GDF faz reunião para desmentir despejos em Vicente Pires


“Tudo Mentira". Foi assim que o secretário de governo, José Humberto Pires, classificou a notícia de que o GDF teria iniciado o processo de derrubada das casas e de despejo dos moradores dos condomínios da Colônia Agrícola de Vicente Pires. "Não iremos despejar ninguém. Quem tiver que sair de suas casas será realocado para outro terreno no mesmo bairro, e não será agora".

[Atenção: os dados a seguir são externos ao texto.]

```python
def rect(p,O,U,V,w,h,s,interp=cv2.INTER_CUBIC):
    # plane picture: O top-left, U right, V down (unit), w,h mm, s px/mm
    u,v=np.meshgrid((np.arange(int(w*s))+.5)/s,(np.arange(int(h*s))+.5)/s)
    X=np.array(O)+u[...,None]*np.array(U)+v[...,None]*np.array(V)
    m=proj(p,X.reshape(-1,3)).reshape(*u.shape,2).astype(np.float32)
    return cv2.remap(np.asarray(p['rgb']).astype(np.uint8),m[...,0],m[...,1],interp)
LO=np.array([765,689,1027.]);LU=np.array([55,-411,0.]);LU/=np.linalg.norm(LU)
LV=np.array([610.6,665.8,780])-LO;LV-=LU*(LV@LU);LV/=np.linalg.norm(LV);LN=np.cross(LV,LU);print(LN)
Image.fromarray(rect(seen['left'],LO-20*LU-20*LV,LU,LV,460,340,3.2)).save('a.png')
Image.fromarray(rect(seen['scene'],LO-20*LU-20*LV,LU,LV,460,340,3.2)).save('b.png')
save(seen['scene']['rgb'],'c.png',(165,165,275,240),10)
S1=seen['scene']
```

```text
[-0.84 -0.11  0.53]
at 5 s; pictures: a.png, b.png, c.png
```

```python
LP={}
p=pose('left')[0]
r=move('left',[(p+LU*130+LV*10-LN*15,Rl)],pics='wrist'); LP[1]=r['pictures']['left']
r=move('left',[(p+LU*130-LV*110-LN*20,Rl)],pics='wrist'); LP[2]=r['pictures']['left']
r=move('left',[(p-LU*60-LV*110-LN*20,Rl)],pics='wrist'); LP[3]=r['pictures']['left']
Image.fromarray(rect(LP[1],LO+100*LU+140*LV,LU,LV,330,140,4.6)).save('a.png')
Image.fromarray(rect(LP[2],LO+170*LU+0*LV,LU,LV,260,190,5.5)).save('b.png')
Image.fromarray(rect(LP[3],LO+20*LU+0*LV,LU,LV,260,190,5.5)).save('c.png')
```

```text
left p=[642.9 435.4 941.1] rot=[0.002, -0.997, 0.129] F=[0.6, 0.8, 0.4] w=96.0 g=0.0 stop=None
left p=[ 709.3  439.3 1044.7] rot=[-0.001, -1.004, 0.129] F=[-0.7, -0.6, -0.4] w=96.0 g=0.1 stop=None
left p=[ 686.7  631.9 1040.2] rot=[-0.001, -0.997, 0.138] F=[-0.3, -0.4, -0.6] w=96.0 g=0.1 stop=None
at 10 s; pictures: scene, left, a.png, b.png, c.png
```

Reunidos no Centro Administrativo do Governo, além de José Humberto, a gerente do Patrimônio da União, Lúcia Carvalho, o presidente da Companhia de Desenvolvimento Habitacional do DF (CODHAB) e o sub-secretário de Desenvolvimento Urbano, Danilo Aucélio, mantiveram um discurso comum, que defendia o cronograma estabelecido pelo recém criado Escritório de Gestão conjunta para a legalização de Vicente Pires.
Foi-se o tempo em que a região era apenas o nome de uma das colônias agrícolas do DF. A maior parte das 358 chácaras originais transformaram-se em 300 condomínios com cerca de 50 mil habitantes no total. Segundo a representante da União, Lúcia Carvalho, a desocupação simplesmente não é mais considerada. Mas entre buracos, ruas alagadas e graves problemas de infra-estrutura, a esperança da urbanização e da valorização dos lotes, chega, agora, com o fim do impasse entre a verdadeira dona das terras, a União, e o Governo do Distrito Federal (GDF).
Desde sábado, o escritório dos representantes públicos está instalado na Associação dos Moradores do Vicente Pires (ao lado da feira), e está aberto diariamente para atendimento público. Lá, funcionários do GDF, da União, e de órgãos como CEB e Caesb respondem a questões e recebem reclamações de moradores do bairro.
Além do escritório, cada morador, respeitando o local onde mora, poderá participar das consultas públicas de apresentação do projeto piloto de urbanização. Serão nove oficinas abertas à população. Todas serão realizadas durante os fins de semana, justamente para que ninguém perca a oportunidade de ir. Serão apresentados os esboços dos equipamentos urbanos, traçado de ruas, calendários de obras, e até as próprias diretrizes dos trabalhos da comissão. (veja o quadro).
Segundo José Humberto, a expectativa para uma solução final da questão fundiária de Vicente Pires é de seis meses, "O objetivo do governador Arruda é finalizar o processo de legalização para começarmos 2009 com as esperadas obras de infra-estrutura".
Otimista, Lúcia Carvalho espera iniciar o processo de vendas dos lotes já no segundo semestre. "Tanto para terrenos pertencentes à União, quanto aqueles do GDF, todos terão o mesmo valor venal que esperamos começar vender ainda este ano, já passou da hora de resolvermos isto". Solução tão aguardada pela comunidade, mas que demorou muito tempo para acontecer. Para Lúcia, ela é fruto do alinhamento dos interesses políticos entre o Governo do Distrito Federal e a União. "Político precisa disputar votos somente em período eleitoral, fora disto é indispensável pensar no benefício do cidadão, e é isto que o GDF e o governo Lula buscaram, um entendimento".